Ca klaxonne, dans les rues de Bruxelles

Un demi-millier d'autocars en provenance de différents pays européens ont défilé mercredi matin dans les rues de la capitale européenne pour protester contre une disposition européenne réaménageant les horaires de travail des chauffeurs. Aucun incident n'a été déploré, a indiqué le porte-parole de la police de Bruxelles.

BELGA

Un demi-millier d'autocars en provenance de différents pays européens ont défilé mercredi matin dans les rues de la capitale européenne pour protester contre une disposition européenne réaménageant les horaires de travail des chauffeurs.

Rassemblés dès 9h30 à proximité du plateau du Heysel, les véhicules ont emprunté les grands boulevards du nord-est de la capitale en direction du quartier européen où les premiers d'entre eux sont arrivés en klaxonnant sur le coup de 11h00.

Les organisateurs de la manifestation demandent le maintien des dérogations actuelles qui permettent de reporter les congés hebdomadaires des chauffeurs d'autocars après 12 jours de travail continu, un délai qui doit être ramené à 6 jours dans toute l'Union européenne à compter du 11 avril prochain.

Selon les exploitants d'autocars, ces nouvelles dispositions européennes sont incompatibles avec la tenue de voyages internationaux, lesquels s'étalent bien souvent au-delà d'une semaine, font-ils valoir.

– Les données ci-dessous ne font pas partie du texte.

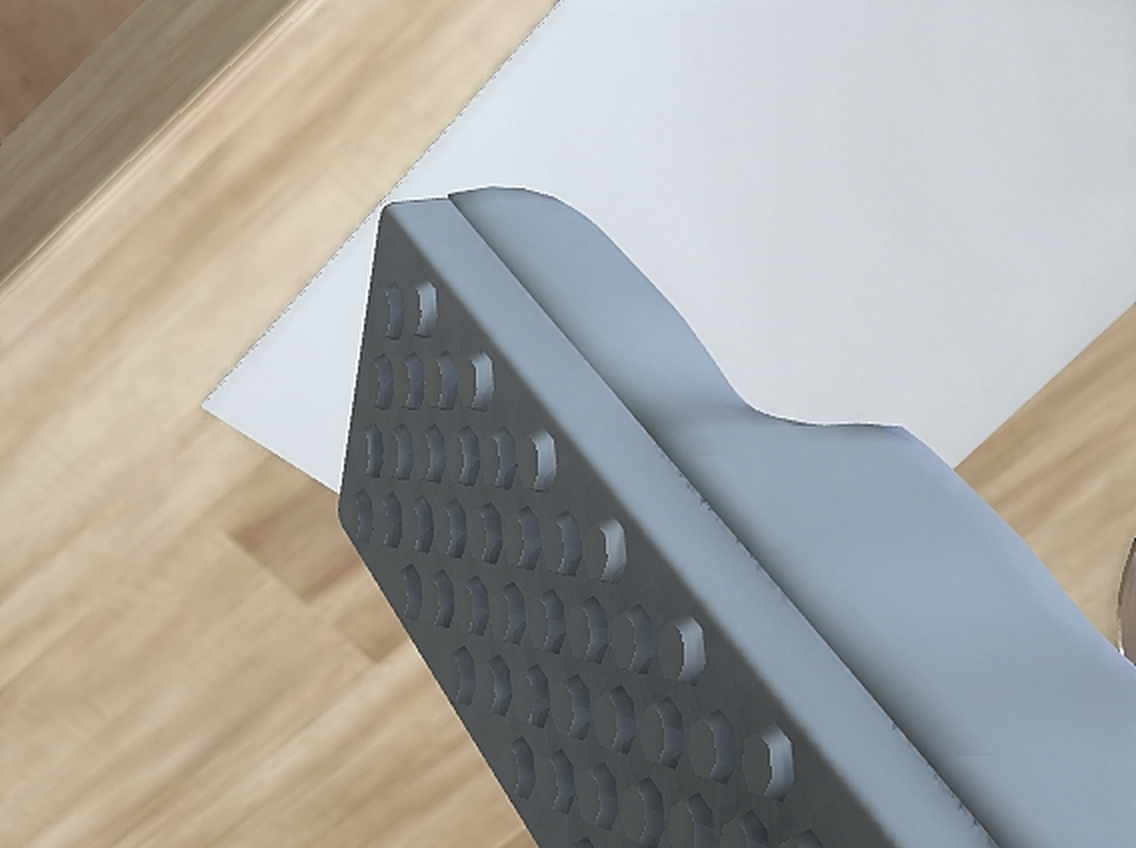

Une délégation d'exploitants a d'ailleurs été reçue mercredi midi par le chef de cabinet du commissaire européen en charge des Transports, le Français Jacques Barrot pour "expliquer les nouvelles règles sociales européennes dans le secteur du transport routier", a indiqué mercredi un porte-parole de l'exécutif européen. Celui-ci a toutefois confirmé la suppression de la règle dite des 12 jours dont le maintien est réclamé par les autocaristes. Celle-ci sera réduite à une limite de 6 jours maximum, conformément à une décision du Parlement et des ministres européens adoptée l'année dernière.

Ces restrictions sur le temps de travail des chauffeurs visent à améliorer la sécurité routière et les conditions sociales des chauffeurs, secteur caractérisé par une concurrence féroce, souligne l'exécutif européen. Selon un décompte opéré par la police locale, la manifestation a ressemblé entre 500 et 550 autocars.

Pour minimiser les embarras de circulation, ceux-ci ont été regroupés par convoi de cinquante véhicules, un délai de 5 minutes étant à chaque fois aménagé entre chaque bloc d'autocars pour assurer une certaine fluidité du trafic dans les communes traversées.

Aucun incident n'a été déploré, a indiqué mercredi midi le porte-parole de la police de Bruxelles.

Ironie, cette manifestation intervient le jour même où les Bruxellois étaient invités à modérer leurs déplacements automobiles dans la capitale pour éviter la pollution de l'air en raison de conditions atmosphériques particulièrement défavorables à la bonne dispersion des polluants.